Applausi e proteste hanno fatto da cornice ai funerali di Marielle Franco, la giovane consigliera comunale barbaramente assassinata mercoledì sera a Rio de Janeiro. Durante l’omelia, il prete ha espresso profonda indignazione per l’omicidio della paladina dei diritti umani. «È mattanza di poveri, è mattanza di neri, mattanza di chi lotta», ha detto il sacerdote. E di donne. All’uscita del feretro dalla chiesa, qualcuno ha intonato più volte il nome di Marielle e la folla ha risposto: ‘Presente!’. Alle esequie erano presenti anche la vedova e il figlio di due anni di Gomes, che lavorava per Uber e saltuariamente accompagnava Marielle nei suoi spostamenti.

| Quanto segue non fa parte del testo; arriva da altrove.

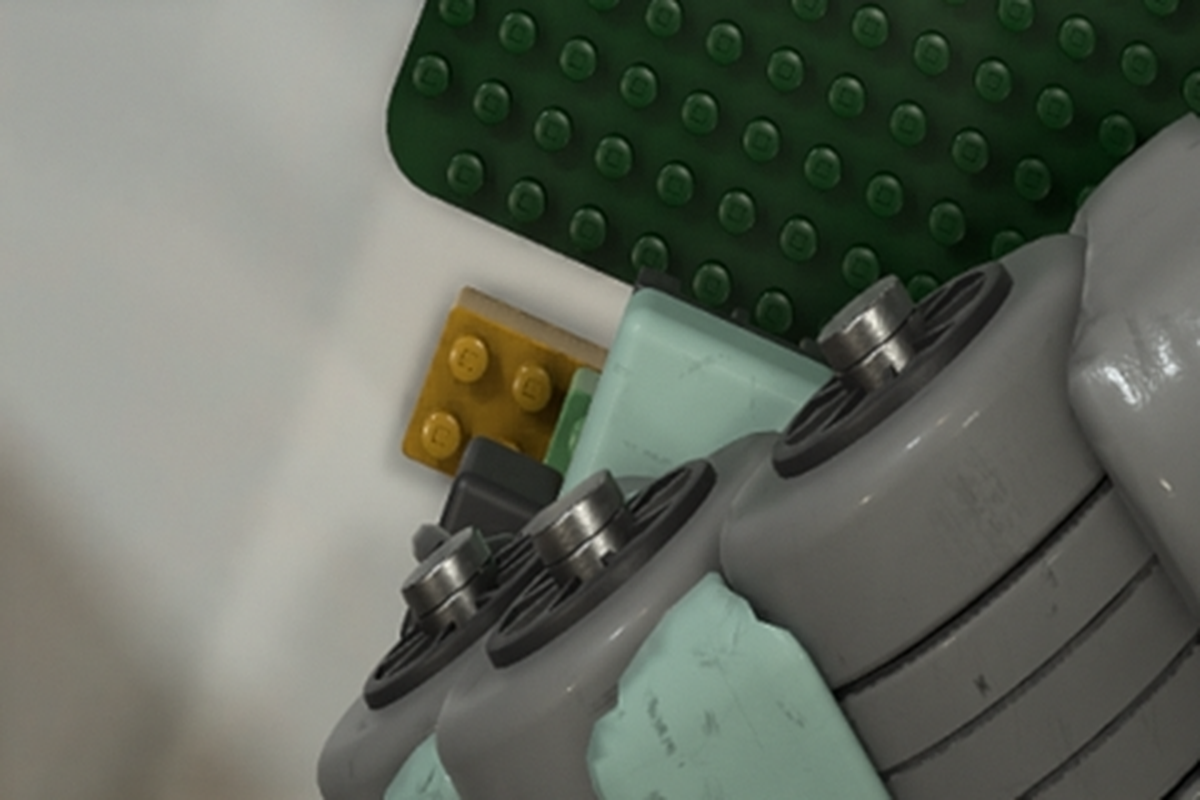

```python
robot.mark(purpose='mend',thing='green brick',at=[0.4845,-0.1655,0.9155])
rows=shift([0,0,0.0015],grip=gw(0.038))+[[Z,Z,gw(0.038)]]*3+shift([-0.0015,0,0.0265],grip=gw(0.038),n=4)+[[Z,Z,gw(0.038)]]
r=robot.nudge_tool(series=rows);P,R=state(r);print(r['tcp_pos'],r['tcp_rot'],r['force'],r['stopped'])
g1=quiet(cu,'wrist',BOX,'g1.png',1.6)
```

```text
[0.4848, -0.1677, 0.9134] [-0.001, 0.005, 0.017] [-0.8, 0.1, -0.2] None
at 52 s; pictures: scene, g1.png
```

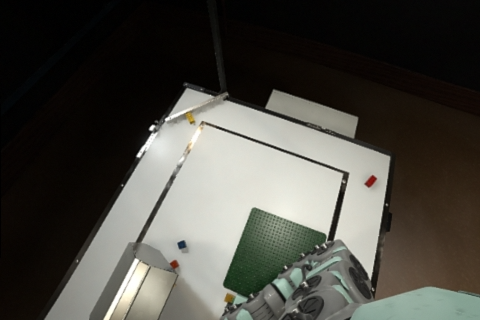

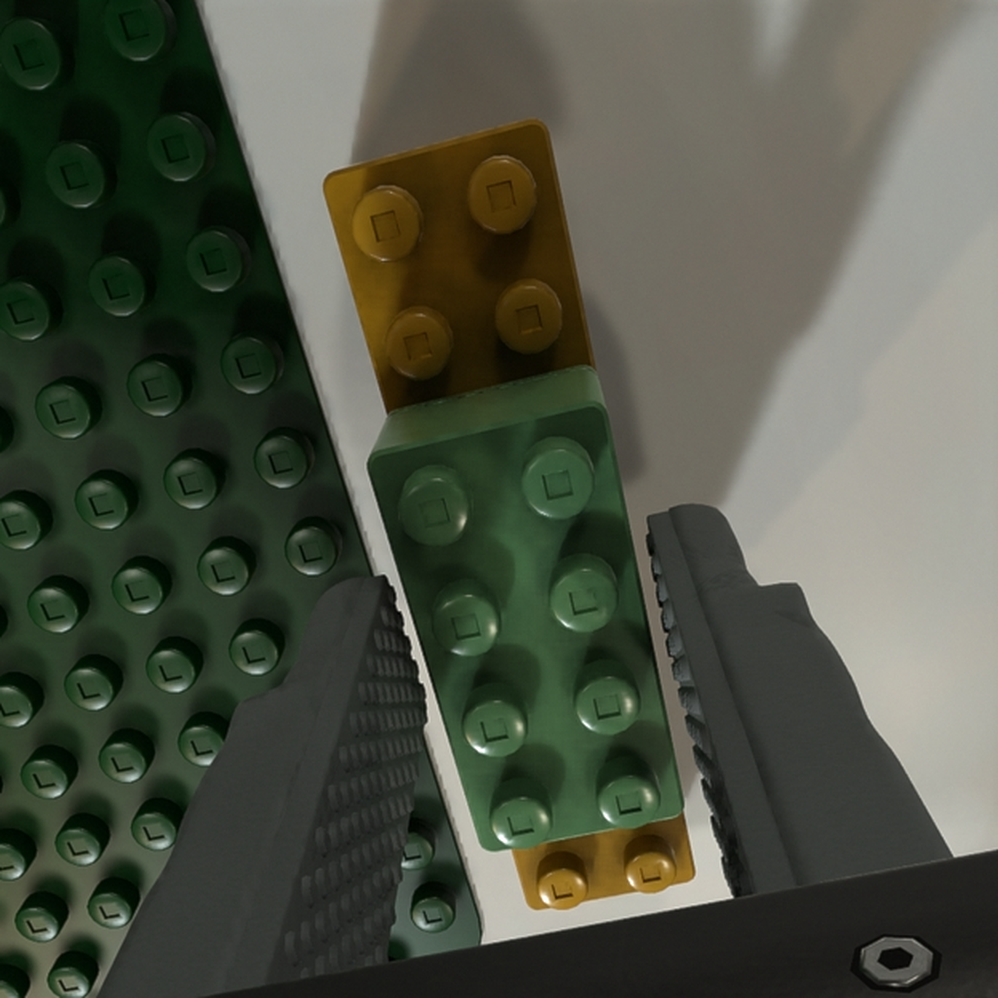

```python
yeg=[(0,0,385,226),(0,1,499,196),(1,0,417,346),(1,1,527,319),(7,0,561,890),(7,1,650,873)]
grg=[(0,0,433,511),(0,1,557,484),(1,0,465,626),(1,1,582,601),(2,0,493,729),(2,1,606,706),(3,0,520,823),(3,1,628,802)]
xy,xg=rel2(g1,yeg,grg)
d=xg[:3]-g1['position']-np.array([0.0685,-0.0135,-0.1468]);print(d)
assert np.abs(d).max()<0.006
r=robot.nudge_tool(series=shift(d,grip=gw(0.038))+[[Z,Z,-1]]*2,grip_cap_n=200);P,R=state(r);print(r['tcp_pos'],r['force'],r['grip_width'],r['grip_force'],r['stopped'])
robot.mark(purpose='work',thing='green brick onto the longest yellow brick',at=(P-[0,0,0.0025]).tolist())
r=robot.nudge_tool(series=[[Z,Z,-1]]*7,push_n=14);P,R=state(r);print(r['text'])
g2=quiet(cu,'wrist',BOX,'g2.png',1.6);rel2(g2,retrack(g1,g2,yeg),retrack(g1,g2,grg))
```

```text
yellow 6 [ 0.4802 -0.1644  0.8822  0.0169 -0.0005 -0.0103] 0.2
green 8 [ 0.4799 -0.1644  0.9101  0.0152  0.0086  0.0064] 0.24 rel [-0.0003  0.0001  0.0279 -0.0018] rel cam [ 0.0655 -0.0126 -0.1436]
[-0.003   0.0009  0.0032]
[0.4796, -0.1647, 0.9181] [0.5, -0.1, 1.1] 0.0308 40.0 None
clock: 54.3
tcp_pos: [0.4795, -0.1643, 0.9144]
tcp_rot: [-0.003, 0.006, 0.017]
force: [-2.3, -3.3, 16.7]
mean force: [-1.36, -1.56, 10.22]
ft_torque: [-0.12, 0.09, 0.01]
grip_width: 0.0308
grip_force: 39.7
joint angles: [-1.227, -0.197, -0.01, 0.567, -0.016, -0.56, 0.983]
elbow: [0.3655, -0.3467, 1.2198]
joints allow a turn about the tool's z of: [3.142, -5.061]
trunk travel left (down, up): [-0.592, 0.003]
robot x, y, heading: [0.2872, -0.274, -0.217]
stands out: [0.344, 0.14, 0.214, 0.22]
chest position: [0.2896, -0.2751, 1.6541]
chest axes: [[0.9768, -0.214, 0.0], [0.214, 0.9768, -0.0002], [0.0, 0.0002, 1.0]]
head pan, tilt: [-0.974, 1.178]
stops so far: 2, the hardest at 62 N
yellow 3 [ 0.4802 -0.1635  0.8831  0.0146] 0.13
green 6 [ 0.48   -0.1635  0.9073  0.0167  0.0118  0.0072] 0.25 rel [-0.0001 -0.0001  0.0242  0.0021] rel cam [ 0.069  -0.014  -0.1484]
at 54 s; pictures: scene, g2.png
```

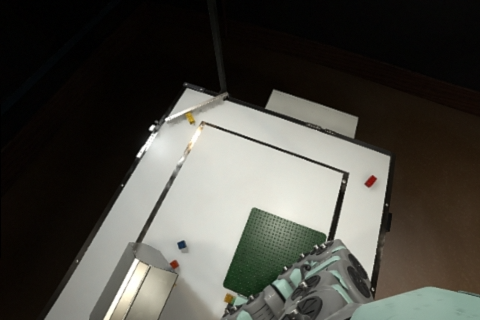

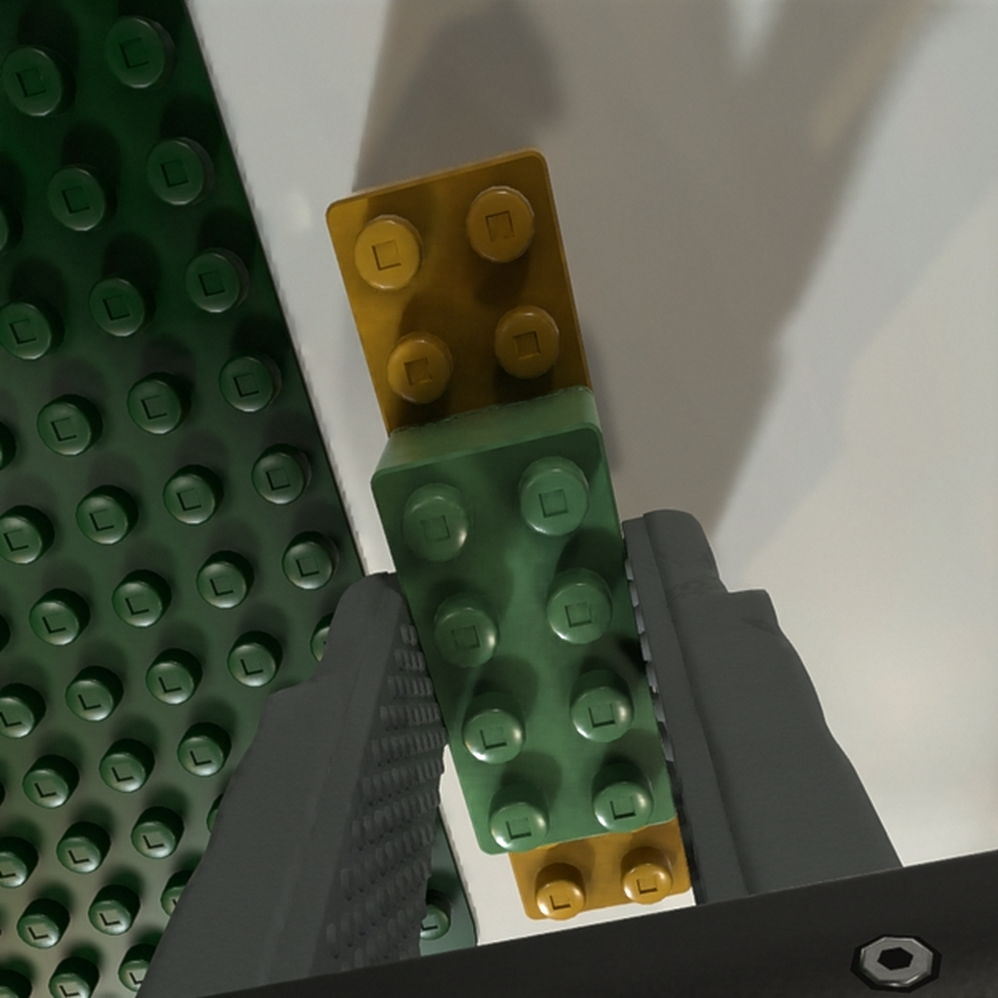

La polizia brasiliana ritiene che Marielle Franco sia rimasta vittima di un agguato compiuto da diversi sicari a bordo di almeno due auto. Gli investigatori hanno infatti scoperto attraverso i filmati di alcune telecamere di sicurezza che un’auto ha atteso per due ore davanti alla Casas das Pretas, l’associazione dove l’attivista per i diritti umani uccisa stava partecipando ad un evento contro il razzismo. Quando Marielle Franco è uscita, i sicari hanno seguito per almeno quattro chilometri la sua auto prima di tendere l’agguato mortale. L’auto dei sicari si è affiancata a quella della consigliera comunale ed è partita una raffica di colpi da circa due metri di distanza. Quattro proiettili hanno raggiunto la donna, 38 anni, e tre il suo autista, Anderson Gomes, 39, morti all’istante. Illesa invece un’assistente diMarielle Franco, che sta collaborando alle indagini. La principale pista che la polizia carioca sta seguendo è quella di una esecuzione, visto che i banditi hanno aperto il fuoco per uccidere e non hanno prelevato nulla. Sul luogo dell’agguato sono stati trovati nove bossoli calibro 9. Secondo i rilievi balistici, i colpi sono andati quasi tutti a segno e pertanto gli investigatori ritengono che a sparare siano stati sicari esperti. Marielle Franco era una delle voci più autorevoli contro la violenza della polizia militare nelle favelas di Rio. Al suo primo mandato al consiglio comunale, era cresciuta nella favela Complexo da Marè, che comprende 16 baraccopoli, e si era dichiarata contraria alla militarizzazione delle forze di polizia decisa dal governo centrale giusto un mese fa. Migliaia di persone sono scese in piazza in diverse città del Brasile per protestare contro l’omicidio della giovane attivista, che ha creato un’ondata di sdegno anche sulle reti sociali. La figlia di Marielle, Luyara, ha scritto: «Hanno ucciso mia madre e altri 46 mila elettori! Continueremo la tua lotta! Ti amo».

Migliaia di persone sono scese a manifestare in piazza in Brasile già ieri sera. Migliaia, riportano i media brasiliani, hanno inoltre manifestato in strada a San Paolo e proteste sono state programmate in oltre dieci città del Paese, come Salvador, Recife, Belo Horizonte e Belem.

Compagne e compagni di Marielle hanno manifestato oggi a Dublino, Londra, Montreal, Washington, New York, Barcellona, Bogotà. Domani si manifesterà a Parigi, domenica a Berlino, lunediì a Lisbona e Braga in Portogallo e martedì a Madrid.